Unlike many gardens of the wealthy in the 'twenties in which the hands of professionals and underlings created venues for al fresco social activities and conspicuous consumption, the formal gardens at Allgates were clearly Mrs. Lloyd's, and, although she certainly employed assistance, her vision of horticultural beauty infused them, and her own hands, holding her own tools with the handles specially painted blue, cultivated her plants. Let us meet her.

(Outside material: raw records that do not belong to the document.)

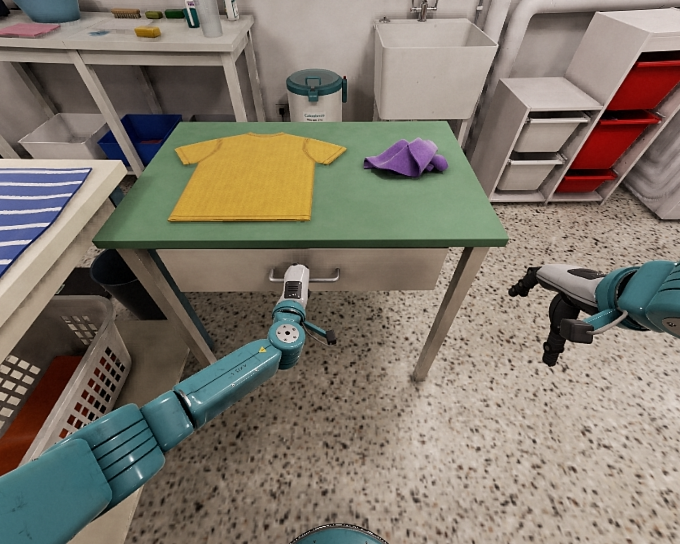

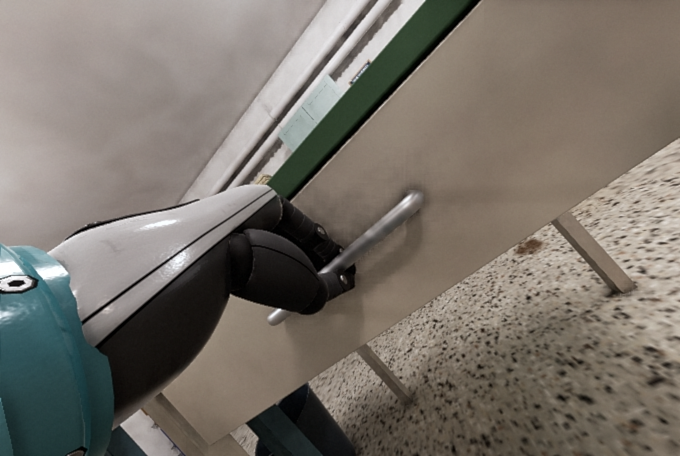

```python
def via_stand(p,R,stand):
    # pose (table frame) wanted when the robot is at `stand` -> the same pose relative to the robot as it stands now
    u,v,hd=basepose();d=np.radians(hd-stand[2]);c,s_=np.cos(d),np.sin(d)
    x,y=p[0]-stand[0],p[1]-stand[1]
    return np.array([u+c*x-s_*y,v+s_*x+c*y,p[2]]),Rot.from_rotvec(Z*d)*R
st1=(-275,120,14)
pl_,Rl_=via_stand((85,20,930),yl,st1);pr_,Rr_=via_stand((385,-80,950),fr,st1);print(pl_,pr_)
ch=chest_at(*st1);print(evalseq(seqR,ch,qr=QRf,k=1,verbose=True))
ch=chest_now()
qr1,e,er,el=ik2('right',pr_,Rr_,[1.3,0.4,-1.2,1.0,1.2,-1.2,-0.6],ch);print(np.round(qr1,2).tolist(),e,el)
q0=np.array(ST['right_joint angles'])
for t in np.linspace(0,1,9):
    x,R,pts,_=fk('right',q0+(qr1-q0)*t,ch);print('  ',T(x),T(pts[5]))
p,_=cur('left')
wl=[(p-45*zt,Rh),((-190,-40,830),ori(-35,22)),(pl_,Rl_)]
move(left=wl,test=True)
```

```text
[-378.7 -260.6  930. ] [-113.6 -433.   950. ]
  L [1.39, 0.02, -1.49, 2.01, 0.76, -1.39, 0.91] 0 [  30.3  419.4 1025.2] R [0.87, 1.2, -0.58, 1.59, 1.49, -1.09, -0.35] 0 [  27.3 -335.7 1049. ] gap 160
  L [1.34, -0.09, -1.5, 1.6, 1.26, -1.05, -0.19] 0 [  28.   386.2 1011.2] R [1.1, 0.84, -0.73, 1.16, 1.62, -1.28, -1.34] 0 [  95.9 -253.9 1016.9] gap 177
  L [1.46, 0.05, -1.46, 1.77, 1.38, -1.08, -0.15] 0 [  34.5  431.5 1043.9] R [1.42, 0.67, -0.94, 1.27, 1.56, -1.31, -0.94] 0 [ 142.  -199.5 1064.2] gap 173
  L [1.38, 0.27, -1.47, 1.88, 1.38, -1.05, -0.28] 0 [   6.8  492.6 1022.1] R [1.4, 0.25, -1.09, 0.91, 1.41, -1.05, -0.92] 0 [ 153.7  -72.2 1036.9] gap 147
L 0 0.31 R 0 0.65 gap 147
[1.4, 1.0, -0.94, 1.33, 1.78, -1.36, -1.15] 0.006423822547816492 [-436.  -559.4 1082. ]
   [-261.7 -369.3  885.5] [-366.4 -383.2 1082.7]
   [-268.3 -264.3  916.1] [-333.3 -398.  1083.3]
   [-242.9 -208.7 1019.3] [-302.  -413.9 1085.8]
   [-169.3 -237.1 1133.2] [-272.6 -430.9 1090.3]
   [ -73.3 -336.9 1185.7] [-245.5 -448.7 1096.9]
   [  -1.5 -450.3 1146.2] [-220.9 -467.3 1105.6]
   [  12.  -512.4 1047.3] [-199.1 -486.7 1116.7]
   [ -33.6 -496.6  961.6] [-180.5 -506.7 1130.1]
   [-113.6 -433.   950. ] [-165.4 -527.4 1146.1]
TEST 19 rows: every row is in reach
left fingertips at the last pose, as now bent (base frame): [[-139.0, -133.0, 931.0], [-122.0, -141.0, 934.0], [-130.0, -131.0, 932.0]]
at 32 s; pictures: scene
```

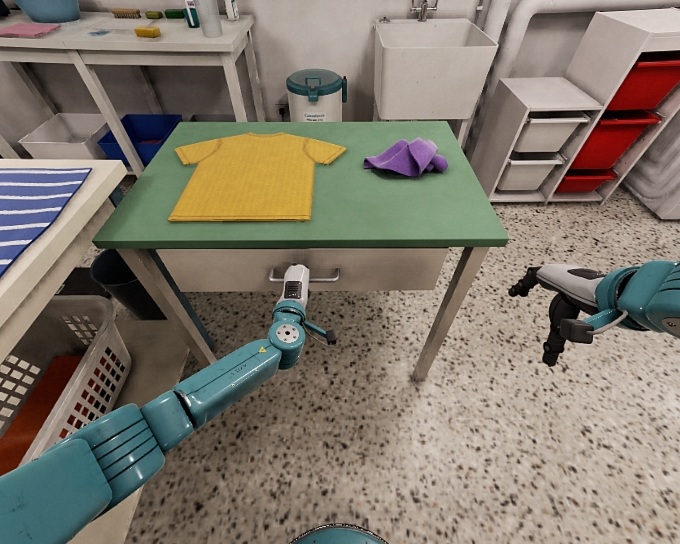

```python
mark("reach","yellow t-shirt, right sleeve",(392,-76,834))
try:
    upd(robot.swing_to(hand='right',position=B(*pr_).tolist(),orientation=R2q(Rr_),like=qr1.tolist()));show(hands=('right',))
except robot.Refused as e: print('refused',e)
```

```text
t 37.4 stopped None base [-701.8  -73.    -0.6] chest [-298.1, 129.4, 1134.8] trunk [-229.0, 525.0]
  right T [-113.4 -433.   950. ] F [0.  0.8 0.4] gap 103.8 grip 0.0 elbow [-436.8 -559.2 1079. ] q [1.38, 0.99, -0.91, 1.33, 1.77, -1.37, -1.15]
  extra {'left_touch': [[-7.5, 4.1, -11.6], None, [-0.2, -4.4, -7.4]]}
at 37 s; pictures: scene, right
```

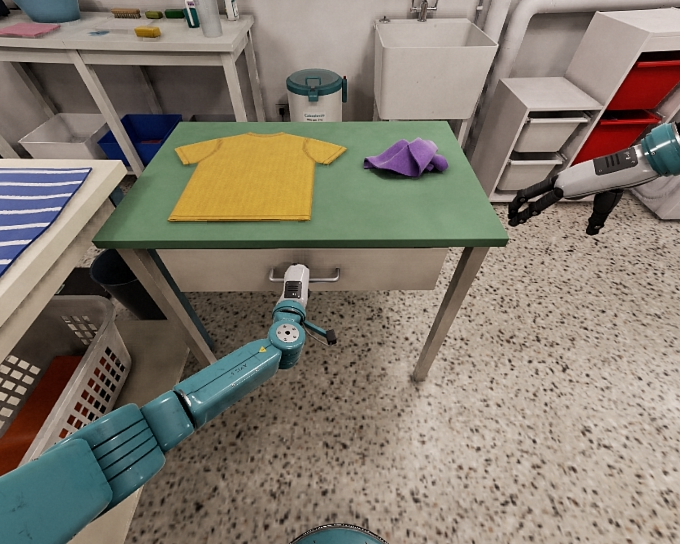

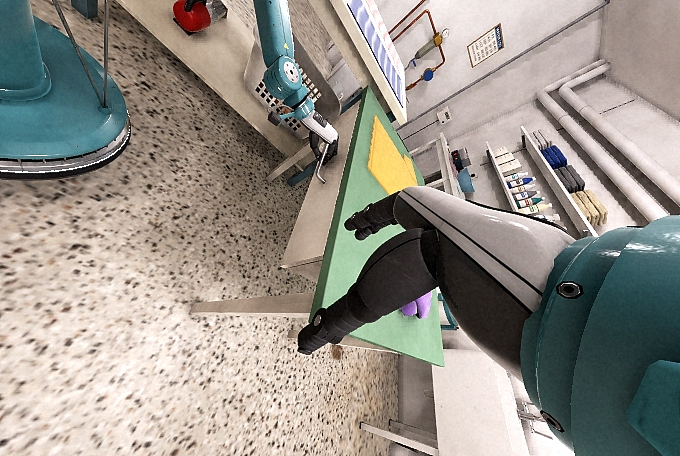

In the Bulletin of the Garden Club of America for February, 1936, a special memorial edition devoted to Mrs. Lloyd, we learn that before her marriage to Horatio Gates Lloyd, a financier who would become President of the Commercial Trust Company of Philadelphia, and later a partner in J. P. Morgan and Co., she was Miss Wingate of Brooklyn, a "cosmopolitan" young woman, "active in many organizations allied with painting and horticulture." She "took an active part in the campaign for woman's suffrage and was also interested in the cause of birth control." As a mature woman she was loved for her vitality and charm and respected for her "intellectual curiosity," her "independent spirit," and her love of beautiful things. She collected rare antique horticultural books and studied art. Gardens, books, and painting were her abiding joys.

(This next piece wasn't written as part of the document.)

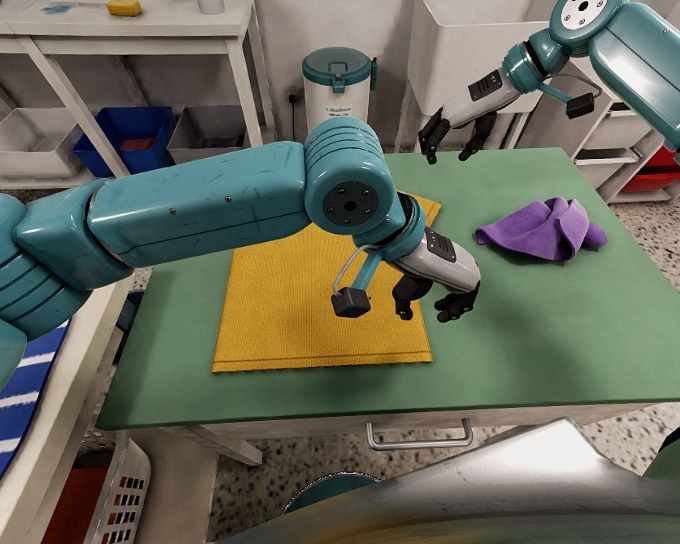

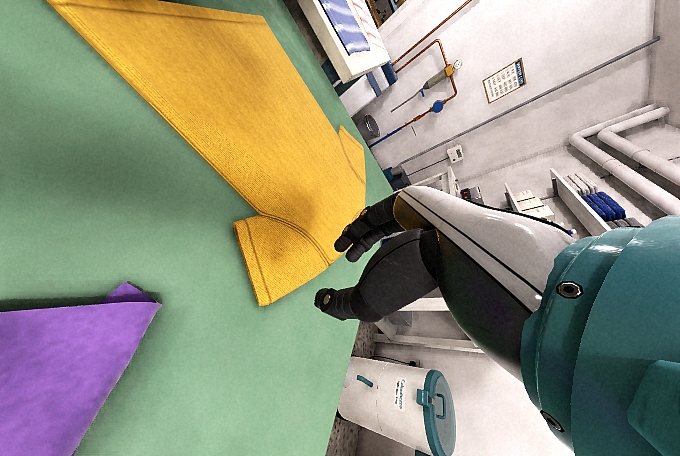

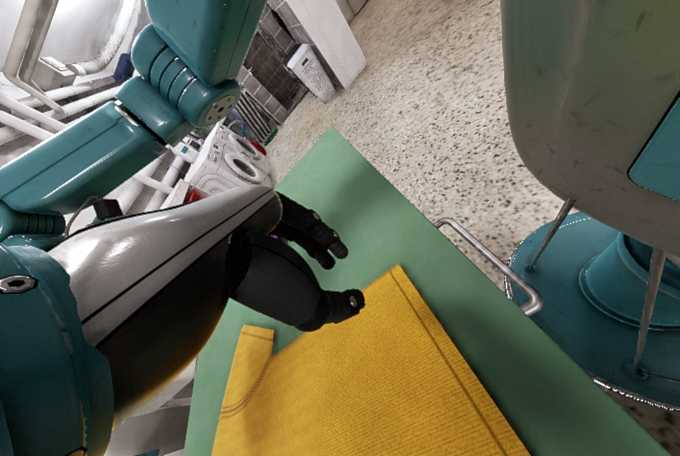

Mrs. Lloyd's horticultural affiliations were many. Her own garden club was among the founding clubs of the Garden Club of America, an organization created in 1913 to encourage horticultural education and preservation of the nation's natural beauty. This mission she explained eloquently in a 1925 article in Good Housekeeping in which she reminded the reader that "the great wild garden ... our fields and roadsides" must be cherished, for it is "Everybody's Garden." In recognition of her exceptional knowledge of the subject, she served for many years as editor of the Plant Material department of the GCA Bulletin and wrote insightful articles on a variety of genera, including the Iris. She served as a Director of GCA from 1928 to 1933, and rose to First Vice-President, the position she held at her death on September 23, 1934. She was also active in other plant societies, including the Pennsylvania Horticultural Society and the American Iris Society. An organizer and charter member of AIS, Mrs. Lloyd served as a Director from 1921 to 1930.
Allgates itself, located in Haverford, is an estate which in the Lloyd's time extended to approximately seventy-five acres, including a one room schoolhouse and the Frog Tavern, both survivors from the eighteenth century. The house was designed by Wilson Eyre, a noted Philadelphia architect, and was completed in 1912. It is an irregular gabled structure of stucco over stone ranging from one to three stories with sunny gardens descending in generous terraces from the rear. The gardens were redesigned in 1919-20 with the assistance of Horace Wells Sellers, architect, but the planting schemes then, and later, were conceived by Mrs. Lloyd. The several garden areas were exceptionally successfully orchestrated. Formal yet intimate, they were united by a common major axis, repetition of color, water features, and the use of modern figurative sculptures of children at play. Today, Allgates is on the National Register of Historic Places and the estate has recently returned to private ownership after having served as an educational institution for some years.